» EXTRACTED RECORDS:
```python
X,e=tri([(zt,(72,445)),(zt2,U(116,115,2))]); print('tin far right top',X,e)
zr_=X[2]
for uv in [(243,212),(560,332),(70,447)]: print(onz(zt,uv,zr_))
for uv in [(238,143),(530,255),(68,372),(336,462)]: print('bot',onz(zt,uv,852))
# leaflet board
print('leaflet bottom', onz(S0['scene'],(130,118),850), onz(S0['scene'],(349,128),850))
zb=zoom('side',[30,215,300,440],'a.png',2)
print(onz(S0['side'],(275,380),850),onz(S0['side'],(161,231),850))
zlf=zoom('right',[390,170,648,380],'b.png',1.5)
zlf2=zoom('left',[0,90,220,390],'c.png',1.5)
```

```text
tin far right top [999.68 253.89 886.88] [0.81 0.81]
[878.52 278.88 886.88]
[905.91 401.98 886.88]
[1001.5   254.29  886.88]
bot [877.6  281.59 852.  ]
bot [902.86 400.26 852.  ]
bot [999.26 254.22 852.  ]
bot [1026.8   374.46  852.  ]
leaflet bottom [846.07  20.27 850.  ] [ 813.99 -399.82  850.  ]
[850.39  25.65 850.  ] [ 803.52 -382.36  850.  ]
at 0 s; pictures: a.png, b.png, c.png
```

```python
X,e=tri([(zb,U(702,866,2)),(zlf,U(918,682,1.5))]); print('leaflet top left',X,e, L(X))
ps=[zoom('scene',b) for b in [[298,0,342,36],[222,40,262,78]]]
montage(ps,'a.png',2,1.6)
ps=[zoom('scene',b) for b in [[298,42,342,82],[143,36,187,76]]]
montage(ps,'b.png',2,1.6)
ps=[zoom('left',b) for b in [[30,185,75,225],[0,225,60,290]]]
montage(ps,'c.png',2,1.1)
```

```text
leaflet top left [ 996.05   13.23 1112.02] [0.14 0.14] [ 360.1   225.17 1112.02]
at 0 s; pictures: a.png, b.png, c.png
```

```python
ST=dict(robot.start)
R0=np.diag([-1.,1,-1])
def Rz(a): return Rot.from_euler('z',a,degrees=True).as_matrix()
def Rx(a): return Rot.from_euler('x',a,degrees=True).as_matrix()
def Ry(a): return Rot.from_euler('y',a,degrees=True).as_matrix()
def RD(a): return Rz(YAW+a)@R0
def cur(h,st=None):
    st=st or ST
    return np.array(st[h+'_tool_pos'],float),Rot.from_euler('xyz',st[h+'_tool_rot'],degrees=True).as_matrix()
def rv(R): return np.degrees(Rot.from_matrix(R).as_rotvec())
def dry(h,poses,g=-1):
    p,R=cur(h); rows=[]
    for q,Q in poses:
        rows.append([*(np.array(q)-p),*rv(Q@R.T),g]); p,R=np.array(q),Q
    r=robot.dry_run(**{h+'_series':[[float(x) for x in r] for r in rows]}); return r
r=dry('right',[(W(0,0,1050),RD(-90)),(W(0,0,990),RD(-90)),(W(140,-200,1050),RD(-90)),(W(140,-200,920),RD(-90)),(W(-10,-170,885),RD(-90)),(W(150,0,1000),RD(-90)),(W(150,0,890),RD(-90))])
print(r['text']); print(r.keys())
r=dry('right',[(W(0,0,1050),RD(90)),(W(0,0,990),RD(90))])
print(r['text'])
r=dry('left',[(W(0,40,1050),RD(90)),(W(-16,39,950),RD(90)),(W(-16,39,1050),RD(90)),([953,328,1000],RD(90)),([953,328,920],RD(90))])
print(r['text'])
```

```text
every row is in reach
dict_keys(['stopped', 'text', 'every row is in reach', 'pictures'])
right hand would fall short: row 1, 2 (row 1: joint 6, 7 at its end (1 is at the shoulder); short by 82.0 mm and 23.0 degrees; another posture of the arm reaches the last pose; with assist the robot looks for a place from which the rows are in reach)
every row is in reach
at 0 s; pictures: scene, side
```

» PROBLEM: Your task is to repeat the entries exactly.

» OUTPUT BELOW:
```python
X,e=tri([(zt,(72,445)),(zt2,U(116,115,2))]); print('tin far right top',X,e)
zr_=X[2]
for uv in [(243,212),(560,332),(70,447)]: print(onz(zt,uv,zr_))
for uv in [(238,143),(530,255),(68,372),(336,462)]: print('bot',onz(zt,uv,852))
# leaflet board
print('leaflet bottom', onz(S0['scene'],(130,118),850), onz(S0['scene'],(349,128),850))
zb=zoom('side',[30,215,300,440],'a.png',2)
print(onz(S0['side'],(275,380),850),onz(S0['side'],(161,231),850))
zlf=zoom('right',[390,170,648,380],'b.png',1.5)
zlf2=zoom('left',[0,90,220,390],'c.png',1.5)
```

```text
tin far right top [999.68 253.89 886.88] [0.81 0.81]
[878.52 278.88 886.88]
[905.91 401.98 886.88]
[1001.5   254.29  886.88]
bot [877.6  281.59 852.  ]
bot [902.86 400.26 852.  ]
bot [999.26 254.22 852.  ]
bot [1026.8   374.46  852.  ]
leaflet bottom [846.07  20.27 850.  ] [ 813.99 -399.82  850.  ]
[850.39  25.65 850.  ] [ 803.52 -382.36  850.  ]
at 0 s; pictures: a.png, b.png, c.png
```

```python
X,e=tri([(zb,U(702,866,2)),(zlf,U(918,682,1.5))]); print('leaflet top left',X,e, L(X))
ps=[zoom('scene',b) for b in [[298,0,342,36],[222,40,262,78]]]
montage(ps,'a.png',2,1.6)
ps=[zoom('scene',b) for b in [[298,42,342,82],[143,36,187,76]]]
montage(ps,'b.png',2,1.6)
ps=[zoom('left',b) for b in [[30,185,75,225],[0,225,60,290]]]
montage(ps,'c.png',2,1.1)
```

```text
leaflet top left [ 996.05   13.23 1112.02] [0.14 0.14] [ 360.1   225.17 1112.02]
at 0 s; pictures: a.png, b.png, c.png
```

```python
ST=dict(robot.start)
R0=np.diag([-1.,1,-1])
def Rz(a): return Rot.from_euler('z',a,degrees=True).as_matrix()
def Rx(a): return Rot.from_euler('x',a,degrees=True).as_matrix()
def Ry(a): return Rot.from_euler('y',a,degrees=True).as_matrix()
def RD(a): return Rz(YAW+a)@R0
def cur(h,st=None):
    st=st or ST
    return np.array(st[h+'_tool_pos'],float),Rot.from_euler('xyz',st[h+'_tool_rot'],degrees=True).as_matrix()
def rv(R): return np.degrees(Rot.from_matrix(R).as_rotvec())
def dry(h,poses,g=-1):
    p,R=cur(h); rows=[]
    for q,Q in poses:
        rows.append([*(np.array(q)-p),*rv(Q@R.T),g]); p,R=np.array(q),Q
    r=robot.dry_run(**{h+'_series':[[float(x) for x in r] for r in rows]}); return r
r=dry('right',[(W(0,0,1050),RD(-90)),(W(0,0,990),RD(-90)),(W(140,-200,1050),RD(-90)),(W(140,-200,920),RD(-90)),(W(-10,-170,885),RD(-90)),(W(150,0,1000),RD(-90)),(W(150,0,890),RD(-90))])
print(r['text']); print(r.keys())
r=dry('right',[(W(0,0,1050),RD(90)),(W(0,0,990),RD(90))])
print(r['text'])
r=dry('left',[(W(0,40,1050),RD(90)),(W(-16,39,950),RD(90)),(W(-16,39,1050),RD(90)),([953,328,1000],RD(90)),([953,328,920],RD(90))])
print(r['text'])
```

```text
every row is in reach
dict_keys(['stopped', 'text', 'every row is in reach', 'pictures'])
right hand would fall short: row 1, 2 (row 1: joint 6, 7 at its end (1 is at the shoulder); short by 82.0 mm and 23.0 degrees; another posture of the arm reaches the last pose; with assist the robot looks for a place from which the rows are in reach)
every row is in reach
at 0 s; pictures: scene, side
```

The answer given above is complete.